Il y a quelques années, le forgeron de Yarrowfoot employa comme apprentis, deux frères, deux solides gaillards qui quand il les recruta débordaient de vitalité. Pourtant, après quelques mois, le plus jeune des deux commença à s'étioler, son teint devînt terreux, il maigrit, perdit l'appétit et montra d'autres signes d'une santé déclinante. Son frère, très préoccupé, lui demandait souvent de quoi il souffrait, mais en vain. A la fin, pourtant, le pauvre gars éclata en sanglots et confessa qu'il était complètement épuisé et devrait bientôt être porté en terre par suite des mauvais traitements que lui faisait subir la maîtresse de maison qui en réalité était une sorcière bien que personne ne s'en doutât. "Toutes les nuits, sanglota-t-il, elle vient me rejoindre du côté du lit où je suis allongé, me passe une bride magique autour de la tête et je suis métamorphosé en cheval. Elle s'assied alors sur mon dos et me conduit à des miles d'ici sur les landes sauvages où en compagnie de je ne sais quelles autres viles créatures, elles se livrent à des fêtes immondes. Elle me garde là-bas toute la nuit. Au petit matin, je la ramène à la maison et elle me retire la bride. Voilà pourquoi je suis si épuisé et si malade. Voilà comment je passe mes nuits pendant que tu dors tranquillement."
Tout de suite, l'aîné lui dit que la nuit suivante, ils changeraient de place et que ce serait lui qui irait au rendez-vous des sorcières. Le soir venu, le cadet se coucha le long du mur. L'aîné prit sa place et demeura éveillé jusqu'à l'arrivée de la sorcière. Elle vînt, tenant sa bride à la main, et la lui jeta sur la tête. L'aîné se transforma en un splendide cheval de chasse. La dame grimpa sur son dos et ils partirent pour leur lieu de rendez-vous qui ce soir-là, comme par hasard, était la cave d'une propriété voisine.
Pendant que la femme du forgeron et ses affreuses compagnes se gorgeaient de vin rouge et pillaient la cave, le cheval de chasse qui avait été attaché à l'écart dans une stalle de l'écurie, se frotta la tête contre le mur tant et si bien, qu'il réussit à détacher la bride qui tombant à ses pieds, lui permit de retrouver son apparence humaine.

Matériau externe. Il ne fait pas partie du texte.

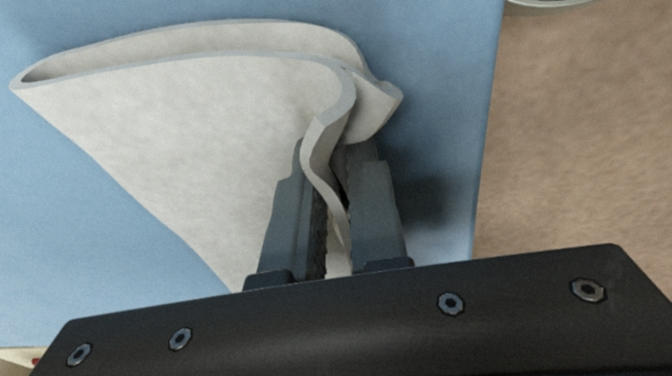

Il la ramassa et la tenant bien solidement, il alla se dissimuler dans le fond de la stalle jusqu'à ce que sa maîtresse viennent le chercher. Alors, en une fraction de seconde, il lui passa la bride sur la tête et elle se retrouva transformée en une splendide jument grise. Il la monta et se dépêcha de filer, chevauchant par les haies et les fossés. Il s'aperçut alors qu'elle avait perdu l'un de ses sabots antérieurs. Il la conduisit au premier maréchal-ferrant qui était ouvert ; celui-ci remplaça le fer et en mit un neuf à l'autre patte ; puis il lui fit faire des allers et retours dans un champ labouré jusqu'à ce qu'elle n'en puisse plus. Enfin, il la ramena chez elle et lui enleva la bride juste à temps pour qu'elle puisse se glisser dans son lit avant que son époux ne s'éveille et ne se lève pour aller au travail.
Le brave forgeron se leva, très loin d'imaginer ce qui avait pu se passer durant la nuit. Son épouse lui dit qu'elle était très souffrante, presque aux portes de la mort et qu'il devait envoyer chercher un médecin. En conséquence, il réveilla ses apprentis. L'aîné y alla et revînt rapidement avec un docteur qu'il avait eu la chance de rencontrer sur sa route. Le médecin souhaita prendre le pouls de la malade, mais elle cachait résolument sa main, refusant de la lui montrer. Le disciple d'Esculape demeurait indécis. Le mari, énervé par l'obstination de son épouse, arracha brutalement les draps et découvrit avec horreur qu'elle portait des fers très solidement fixés à ses deux mains. En y regardant de plus près, il vit aussi que ses flancs étaient meurtris, bleuis des coups de pieds que lui avait donnés son cavalier durant leur chevauchée et la traversée du champ labouré. Les frères alors s'avancèrent et racontèrent tout ce qui s'était passé. Le lendemain, la sorcière fut déférée devant les juges de Selkirk et condamnée à être brûlée vive sur un rocher près de Bullsheugh. La sentence fut rapidement exécutée. Il faut ajouter que le jeune apprenti recouvra finalement la santé en mangeant du beurre fabriqué à partir du lait des vaches qui broutaient l'herbe du cimetière, un remède souverain contre la consomption due à l'ensorcellement.